コンビ・スゴカルやアップリカ・カルーンをお使いの方
LASIEM(4,549円)が対応モデルリストに含まれており、UPF50+の高いUVカット性能と防水加工が特徴です。価格は高めですが、機能性を重視する方に向いています。
とにかく安く済ませたい方
Hariti(1,680円)やSeogva(2,000円台前半)は価格が抑えめで、基本的な日除け機能は十分です。ただし、製品によってはメッシュの耐久性に課題があるため、長期間の使用を想定する場合はレビューをよく読んでから決めてください。
どの製品にも共通して言えること
購入前に以下の3つを必ず確認しましょう。
- お使いのベビーカーが背面式かどうか
- 装着したまま折りたためるかどうか(動画レビューがあればベスト)
- 覗き窓の位置が使用時に邪魔にならないか
後付けサンシェードの未来と、今できる最善の選択
2026年8月時点では、後付けサンシェードに関する大きな法規制の変更や画期的な新技術の発表は確認されていません。

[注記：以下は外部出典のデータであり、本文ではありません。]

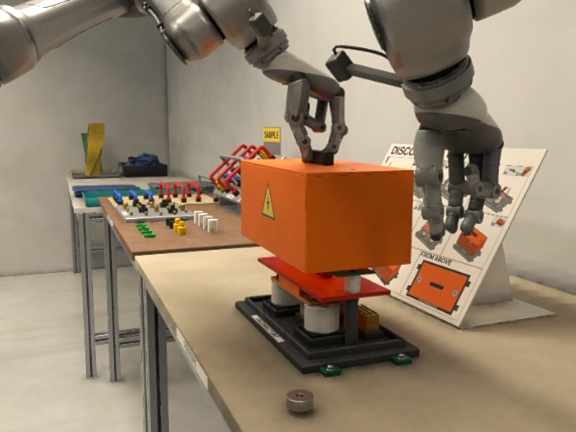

各メーカーが独自にUVカット率や通気性を競っている段階であり、消費者側がしっかりと情報を見極める必要がある市場だと言えます。
何より大切なのは「カタログスペックに惑わされないこと」。今回の調査で明らかになったのは、適合性や実際の使い勝手は、製品ページの美しい写真だけでは決して判断できないということです。
ぜひこの記事を参考に、お使いのベビーカーの型番を手元に置きながら、各製品の対応リストやユーザーレビューをじっくり比較してみてください。きっと、あなたと赤ちゃんにぴったりの一枚に出会えるはずです。